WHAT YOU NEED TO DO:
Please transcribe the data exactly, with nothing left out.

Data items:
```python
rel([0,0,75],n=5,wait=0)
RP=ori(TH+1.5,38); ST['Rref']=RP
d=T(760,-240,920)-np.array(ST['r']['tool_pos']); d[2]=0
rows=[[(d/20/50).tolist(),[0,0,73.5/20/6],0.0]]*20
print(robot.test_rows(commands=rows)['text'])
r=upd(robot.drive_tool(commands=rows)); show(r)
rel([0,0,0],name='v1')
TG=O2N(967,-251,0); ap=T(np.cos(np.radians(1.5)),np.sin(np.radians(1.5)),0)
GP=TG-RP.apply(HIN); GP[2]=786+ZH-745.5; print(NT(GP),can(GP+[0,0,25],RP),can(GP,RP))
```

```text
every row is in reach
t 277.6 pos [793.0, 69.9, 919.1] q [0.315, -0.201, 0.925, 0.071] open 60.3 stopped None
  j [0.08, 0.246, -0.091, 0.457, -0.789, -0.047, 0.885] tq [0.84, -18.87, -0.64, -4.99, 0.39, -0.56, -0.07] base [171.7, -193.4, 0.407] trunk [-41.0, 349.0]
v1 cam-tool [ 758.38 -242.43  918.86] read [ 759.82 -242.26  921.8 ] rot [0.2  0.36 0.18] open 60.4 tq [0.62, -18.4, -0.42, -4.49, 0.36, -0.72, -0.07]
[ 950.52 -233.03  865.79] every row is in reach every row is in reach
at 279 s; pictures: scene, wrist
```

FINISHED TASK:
```python
rel([0,0,75],n=5,wait=0)
RP=ori(TH+1.5,38); ST['Rref']=RP
d=T(760,-240,920)-np.array(ST['r']['tool_pos']); d[2]=0
rows=[[(d/20/50).tolist(),[0,0,73.5/20/6],0.0]]*20
print(robot.test_rows(commands=rows)['text'])
r=upd(robot.drive_tool(commands=rows)); show(r)
rel([0,0,0],name='v1')
TG=O2N(967,-251,0); ap=T(np.cos(np.radians(1.5)),np.sin(np.radians(1.5)),0)
GP=TG-RP.apply(HIN); GP[2]=786+ZH-745.5; print(NT(GP),can(GP+[0,0,25],RP),can(GP,RP))
```

```text
every row is in reach
t 277.6 pos [793.0, 69.9, 919.1] q [0.315, -0.201, 0.925, 0.071] open 60.3 stopped None
  j [0.08, 0.246, -0.091, 0.457, -0.789, -0.047, 0.885] tq [0.84, -18.87, -0.64, -4.99, 0.39, -0.56, -0.07] base [171.7, -193.4, 0.407] trunk [-41.0, 349.0]
v1 cam-tool [ 758.38 -242.43  918.86] read [ 759.82 -242.26  921.8 ] rot [0.2  0.36 0.18] open 60.4 tq [0.62, -18.4, -0.42, -4.49, 0.36, -0.72, -0.07]
[ 950.52 -233.03  865.79] every row is in reach every row is in reach
at 279 s; pictures: scene, wrist
```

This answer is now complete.